Tusker looked over at Roland, who was banging on the outer hatch of his chamber, shouting in Dutch. He paced around the chamber, squeezing his nose and crying in agony. Tusker knew what was going to happen. Rausing stepped back from the porthole and nodded to his left. There was a hiss. Tusker grabbed Sam and held his hand over her eyes. “Don’t watch!” he whispered to her loudly. But Tusker couldn’t look away.

There was a piercing scream, unlike anything human or animal that Tusker had ever heard. Then a loud pop. Then silence. Pink-tinged pulp covered the porthole to the adjoining chamber. Tusker closed his eyes before he could see it drip.

“Mercifully fast, wouldn’t you say, Mr. Tusk?” Rausing was back on the intercom, peering in. His face was almost expressionless but there was something there—satisfaction? Pleasure? “Now, I regret to say, I fear that you and Ms. de Silva here may know too much as well. Like I said about leaks… Now which one of you will pop first?” He smiled.

Tusker felt his resolve and his energy drain away, sad that Rausing’s face might be the last thing he would see, sad that he’d gotten Sam into this mess. Where was that limpet mine? He instinctively glanced at his wrist, then remembered his watch was gone. Had he set the mine incorrectly? It had to have been 30 minutes by now!

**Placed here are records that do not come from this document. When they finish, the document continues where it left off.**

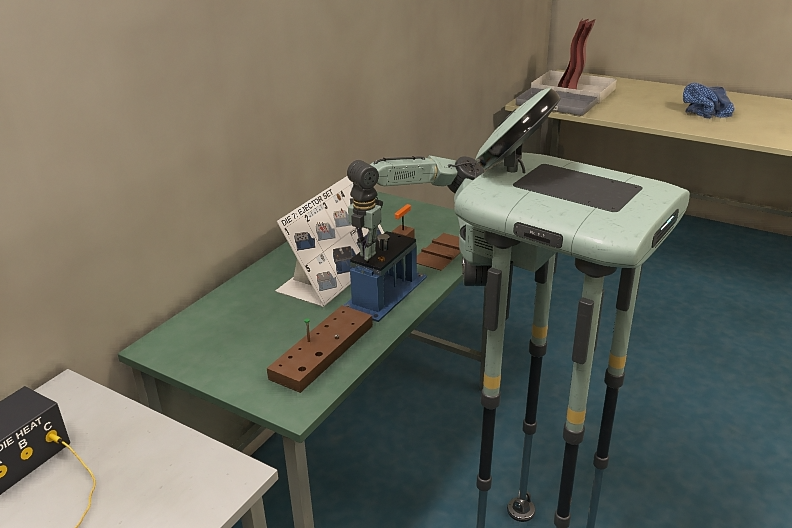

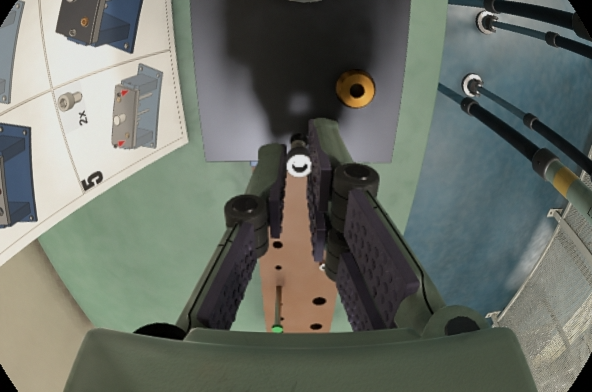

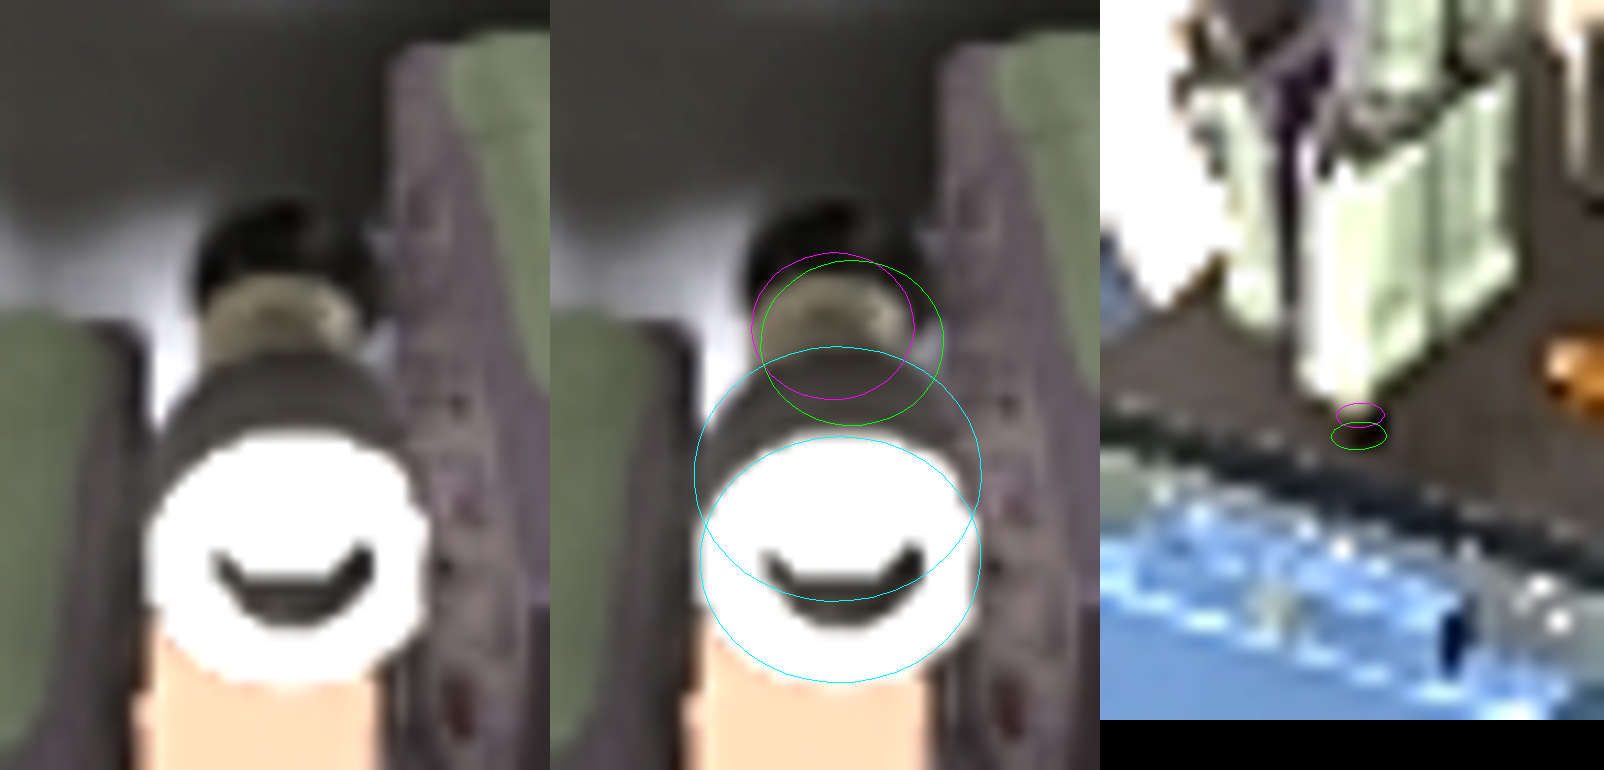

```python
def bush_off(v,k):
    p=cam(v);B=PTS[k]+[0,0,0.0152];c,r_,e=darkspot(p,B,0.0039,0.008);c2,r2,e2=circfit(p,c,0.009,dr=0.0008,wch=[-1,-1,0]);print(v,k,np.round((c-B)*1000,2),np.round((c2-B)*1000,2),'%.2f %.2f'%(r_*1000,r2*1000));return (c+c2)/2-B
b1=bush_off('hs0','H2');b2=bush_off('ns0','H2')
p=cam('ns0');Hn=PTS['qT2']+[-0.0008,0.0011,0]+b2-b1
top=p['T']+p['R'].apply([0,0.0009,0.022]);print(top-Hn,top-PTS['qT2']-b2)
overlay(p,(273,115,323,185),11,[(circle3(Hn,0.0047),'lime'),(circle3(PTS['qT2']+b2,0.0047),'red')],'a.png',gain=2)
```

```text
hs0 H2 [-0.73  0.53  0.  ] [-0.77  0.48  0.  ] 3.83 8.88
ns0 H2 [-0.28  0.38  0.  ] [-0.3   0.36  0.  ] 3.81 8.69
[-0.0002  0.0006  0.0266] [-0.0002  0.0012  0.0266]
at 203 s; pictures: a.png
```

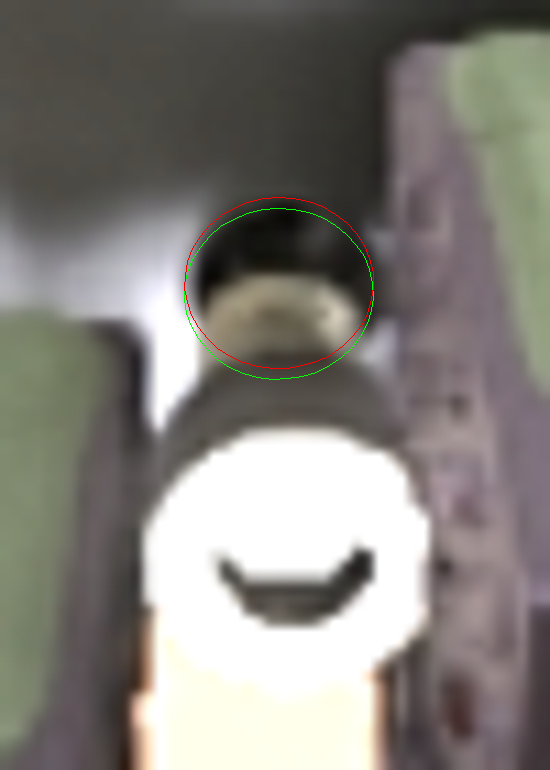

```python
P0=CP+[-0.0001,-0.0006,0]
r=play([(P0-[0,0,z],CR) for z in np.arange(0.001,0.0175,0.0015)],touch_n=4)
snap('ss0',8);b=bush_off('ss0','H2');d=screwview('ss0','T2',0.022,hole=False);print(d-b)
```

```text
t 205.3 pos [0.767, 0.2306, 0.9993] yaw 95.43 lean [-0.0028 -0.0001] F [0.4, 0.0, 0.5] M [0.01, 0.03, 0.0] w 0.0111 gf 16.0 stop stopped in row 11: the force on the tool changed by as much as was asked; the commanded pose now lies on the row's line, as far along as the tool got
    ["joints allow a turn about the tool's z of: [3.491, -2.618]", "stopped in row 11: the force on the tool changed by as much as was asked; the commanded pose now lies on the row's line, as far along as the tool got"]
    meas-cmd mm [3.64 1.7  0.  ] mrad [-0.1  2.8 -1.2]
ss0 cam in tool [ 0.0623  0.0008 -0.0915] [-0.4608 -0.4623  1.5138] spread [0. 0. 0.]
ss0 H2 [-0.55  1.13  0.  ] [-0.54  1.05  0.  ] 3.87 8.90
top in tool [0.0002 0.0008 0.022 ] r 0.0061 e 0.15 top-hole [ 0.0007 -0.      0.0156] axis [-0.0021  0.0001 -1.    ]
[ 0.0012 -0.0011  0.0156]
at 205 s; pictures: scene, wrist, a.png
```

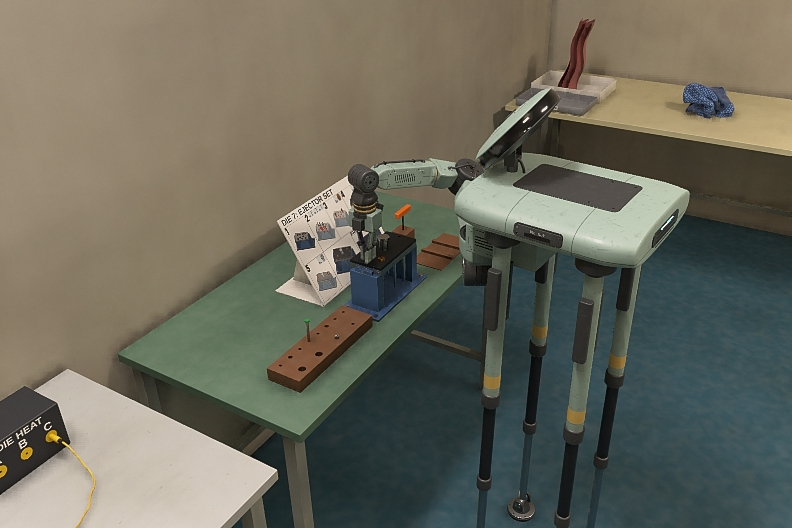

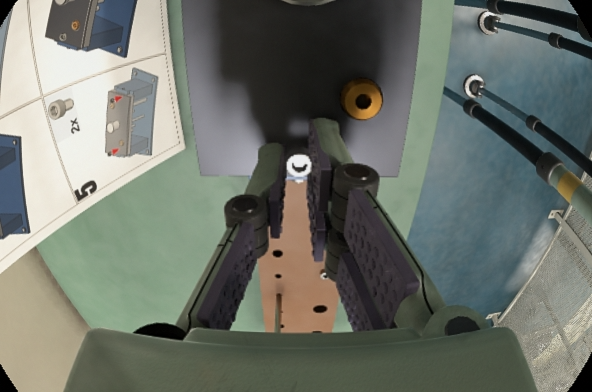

Rausing saw Tusker’s gesture. An odd moment to check the time… Something dawned on him and he cocked his head. At that moment, a technician ran up behind Rausing.

“What is it?” Rausing hissed, visibly annoyed. The man whispered something in his ear. Rausing pulled back, confused, then looked in at Tusker. His eyes blazed. Behind him, a siren started to blare. Technicians were running past in the corridor. Rausing scowled and vanished from the porthole.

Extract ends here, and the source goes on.